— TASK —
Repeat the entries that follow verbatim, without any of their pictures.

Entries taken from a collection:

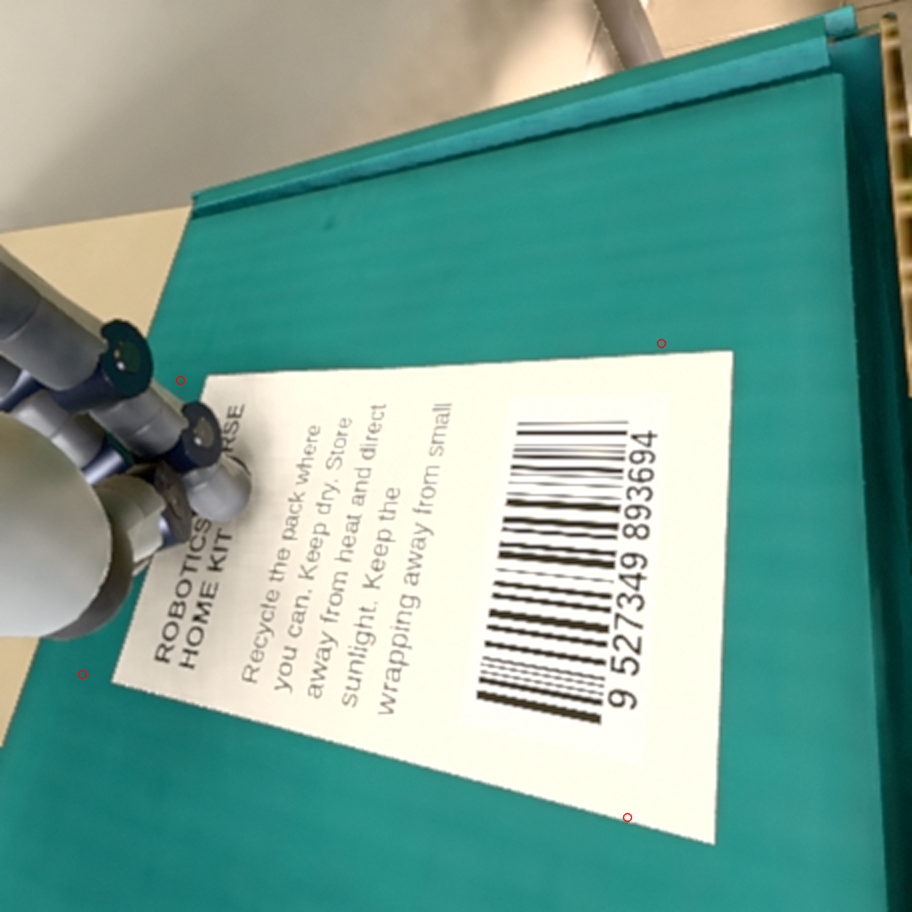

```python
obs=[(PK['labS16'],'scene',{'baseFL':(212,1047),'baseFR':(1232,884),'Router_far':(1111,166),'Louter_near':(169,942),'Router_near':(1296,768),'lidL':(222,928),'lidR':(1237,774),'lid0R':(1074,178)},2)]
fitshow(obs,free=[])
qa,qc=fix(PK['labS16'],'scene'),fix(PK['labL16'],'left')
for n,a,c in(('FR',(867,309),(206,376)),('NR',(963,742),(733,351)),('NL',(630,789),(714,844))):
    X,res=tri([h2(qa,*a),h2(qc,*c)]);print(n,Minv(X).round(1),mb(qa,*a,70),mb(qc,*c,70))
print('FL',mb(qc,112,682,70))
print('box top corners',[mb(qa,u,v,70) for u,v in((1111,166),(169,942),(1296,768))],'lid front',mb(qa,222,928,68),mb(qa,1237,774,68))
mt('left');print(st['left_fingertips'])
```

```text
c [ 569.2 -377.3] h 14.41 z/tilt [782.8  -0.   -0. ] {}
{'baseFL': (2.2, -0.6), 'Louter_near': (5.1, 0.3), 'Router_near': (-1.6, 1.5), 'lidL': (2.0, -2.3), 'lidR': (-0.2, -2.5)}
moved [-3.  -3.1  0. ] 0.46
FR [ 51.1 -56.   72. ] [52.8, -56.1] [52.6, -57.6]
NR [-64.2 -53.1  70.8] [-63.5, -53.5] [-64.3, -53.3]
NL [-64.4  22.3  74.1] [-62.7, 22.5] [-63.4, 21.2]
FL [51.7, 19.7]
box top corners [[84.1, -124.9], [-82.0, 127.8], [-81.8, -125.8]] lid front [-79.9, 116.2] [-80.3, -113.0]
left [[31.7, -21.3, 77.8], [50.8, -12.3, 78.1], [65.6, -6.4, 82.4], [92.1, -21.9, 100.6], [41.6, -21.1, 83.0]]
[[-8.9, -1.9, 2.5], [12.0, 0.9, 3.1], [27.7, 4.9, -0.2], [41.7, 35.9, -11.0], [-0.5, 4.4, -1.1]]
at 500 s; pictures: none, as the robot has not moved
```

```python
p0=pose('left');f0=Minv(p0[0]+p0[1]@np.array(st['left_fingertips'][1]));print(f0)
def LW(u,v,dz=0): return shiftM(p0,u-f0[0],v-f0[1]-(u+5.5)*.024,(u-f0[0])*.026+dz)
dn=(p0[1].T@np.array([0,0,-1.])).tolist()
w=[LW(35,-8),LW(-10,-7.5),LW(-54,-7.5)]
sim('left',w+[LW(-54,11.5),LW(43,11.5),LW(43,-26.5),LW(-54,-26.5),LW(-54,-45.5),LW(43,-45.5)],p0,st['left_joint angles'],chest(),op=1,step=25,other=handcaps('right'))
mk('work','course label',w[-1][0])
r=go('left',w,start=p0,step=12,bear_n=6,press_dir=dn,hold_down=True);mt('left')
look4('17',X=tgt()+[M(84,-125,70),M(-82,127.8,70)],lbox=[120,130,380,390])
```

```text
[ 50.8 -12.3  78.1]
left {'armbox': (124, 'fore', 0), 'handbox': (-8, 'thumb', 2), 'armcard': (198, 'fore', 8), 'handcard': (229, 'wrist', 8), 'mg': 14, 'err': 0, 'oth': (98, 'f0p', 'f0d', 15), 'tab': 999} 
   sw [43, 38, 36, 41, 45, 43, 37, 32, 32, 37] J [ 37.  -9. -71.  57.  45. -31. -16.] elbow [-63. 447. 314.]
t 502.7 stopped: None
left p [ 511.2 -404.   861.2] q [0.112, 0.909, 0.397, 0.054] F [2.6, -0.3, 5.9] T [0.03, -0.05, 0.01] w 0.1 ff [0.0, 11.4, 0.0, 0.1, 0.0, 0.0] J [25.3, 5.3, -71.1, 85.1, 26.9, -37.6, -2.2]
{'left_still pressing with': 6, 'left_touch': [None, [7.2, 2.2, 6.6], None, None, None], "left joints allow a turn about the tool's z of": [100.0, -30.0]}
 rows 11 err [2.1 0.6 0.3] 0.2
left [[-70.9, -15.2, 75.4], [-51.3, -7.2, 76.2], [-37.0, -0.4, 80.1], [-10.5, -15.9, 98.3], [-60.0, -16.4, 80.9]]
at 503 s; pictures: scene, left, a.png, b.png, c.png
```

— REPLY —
```python
obs=[(PK['labS16'],'scene',{'baseFL':(212,1047),'baseFR':(1232,884),'Router_far':(1111,166),'Louter_near':(169,942),'Router_near':(1296,768),'lidL':(222,928),'lidR':(1237,774),'lid0R':(1074,178)},2)]
fitshow(obs,free=[])
qa,qc=fix(PK['labS16'],'scene'),fix(PK['labL16'],'left')
for n,a,c in(('FR',(867,309),(206,376)),('NR',(963,742),(733,351)),('NL',(630,789),(714,844))):
    X,res=tri([h2(qa,*a),h2(qc,*c)]);print(n,Minv(X).round(1),mb(qa,*a,70),mb(qc,*c,70))
print('FL',mb(qc,112,682,70))
print('box top corners',[mb(qa,u,v,70) for u,v in((1111,166),(169,942),(1296,768))],'lid front',mb(qa,222,928,68),mb(qa,1237,774,68))
mt('left');print(st['left_fingertips'])
```

```text
c [ 569.2 -377.3] h 14.41 z/tilt [782.8  -0.   -0. ] {}
{'baseFL': (2.2, -0.6), 'Louter_near': (5.1, 0.3), 'Router_near': (-1.6, 1.5), 'lidL': (2.0, -2.3), 'lidR': (-0.2, -2.5)}
moved [-3.  -3.1  0. ] 0.46
FR [ 51.1 -56.   72. ] [52.8, -56.1] [52.6, -57.6]
NR [-64.2 -53.1  70.8] [-63.5, -53.5] [-64.3, -53.3]
NL [-64.4  22.3  74.1] [-62.7, 22.5] [-63.4, 21.2]
FL [51.7, 19.7]
box top corners [[84.1, -124.9], [-82.0, 127.8], [-81.8, -125.8]] lid front [-79.9, 116.2] [-80.3, -113.0]
left [[31.7, -21.3, 77.8], [50.8, -12.3, 78.1], [65.6, -6.4, 82.4], [92.1, -21.9, 100.6], [41.6, -21.1, 83.0]]
[[-8.9, -1.9, 2.5], [12.0, 0.9, 3.1], [27.7, 4.9, -0.2], [41.7, 35.9, -11.0], [-0.5, 4.4, -1.1]]
at 500 s; pictures: none, as the robot has not moved
```

```python
p0=pose('left');f0=Minv(p0[0]+p0[1]@np.array(st['left_fingertips'][1]));print(f0)
def LW(u,v,dz=0): return shiftM(p0,u-f0[0],v-f0[1]-(u+5.5)*.024,(u-f0[0])*.026+dz)
dn=(p0[1].T@np.array([0,0,-1.])).tolist()
w=[LW(35,-8),LW(-10,-7.5),LW(-54,-7.5)]
sim('left',w+[LW(-54,11.5),LW(43,11.5),LW(43,-26.5),LW(-54,-26.5),LW(-54,-45.5),LW(43,-45.5)],p0,st['left_joint angles'],chest(),op=1,step=25,other=handcaps('right'))
mk('work','course label',w[-1][0])
r=go('left',w,start=p0,step=12,bear_n=6,press_dir=dn,hold_down=True);mt('left')
look4('17',X=tgt()+[M(84,-125,70),M(-82,127.8,70)],lbox=[120,130,380,390])
```

```text
[ 50.8 -12.3  78.1]
left {'armbox': (124, 'fore', 0), 'handbox': (-8, 'thumb', 2), 'armcard': (198, 'fore', 8), 'handcard': (229, 'wrist', 8), 'mg': 14, 'err': 0, 'oth': (98, 'f0p', 'f0d', 15), 'tab': 999} 
   sw [43, 38, 36, 41, 45, 43, 37, 32, 32, 37] J [ 37.  -9. -71.  57.  45. -31. -16.] elbow [-63. 447. 314.]
t 502.7 stopped: None
left p [ 511.2 -404.   861.2] q [0.112, 0.909, 0.397, 0.054] F [2.6, -0.3, 5.9] T [0.03, -0.05, 0.01] w 0.1 ff [0.0, 11.4, 0.0, 0.1, 0.0, 0.0] J [25.3, 5.3, -71.1, 85.1, 26.9, -37.6, -2.2]
{'left_still pressing with': 6, 'left_touch': [None, [7.2, 2.2, 6.6], None, None, None], "left joints allow a turn about the tool's z of": [100.0, -30.0]}
 rows 11 err [2.1 0.6 0.3] 0.2
left [[-70.9, -15.2, 75.4], [-51.3, -7.2, 76.2], [-37.0, -0.4, 80.1], [-10.5, -15.9, 98.3], [-60.0, -16.4, 80.9]]
at 503 s; pictures: scene, left, a.png, b.png, c.png
```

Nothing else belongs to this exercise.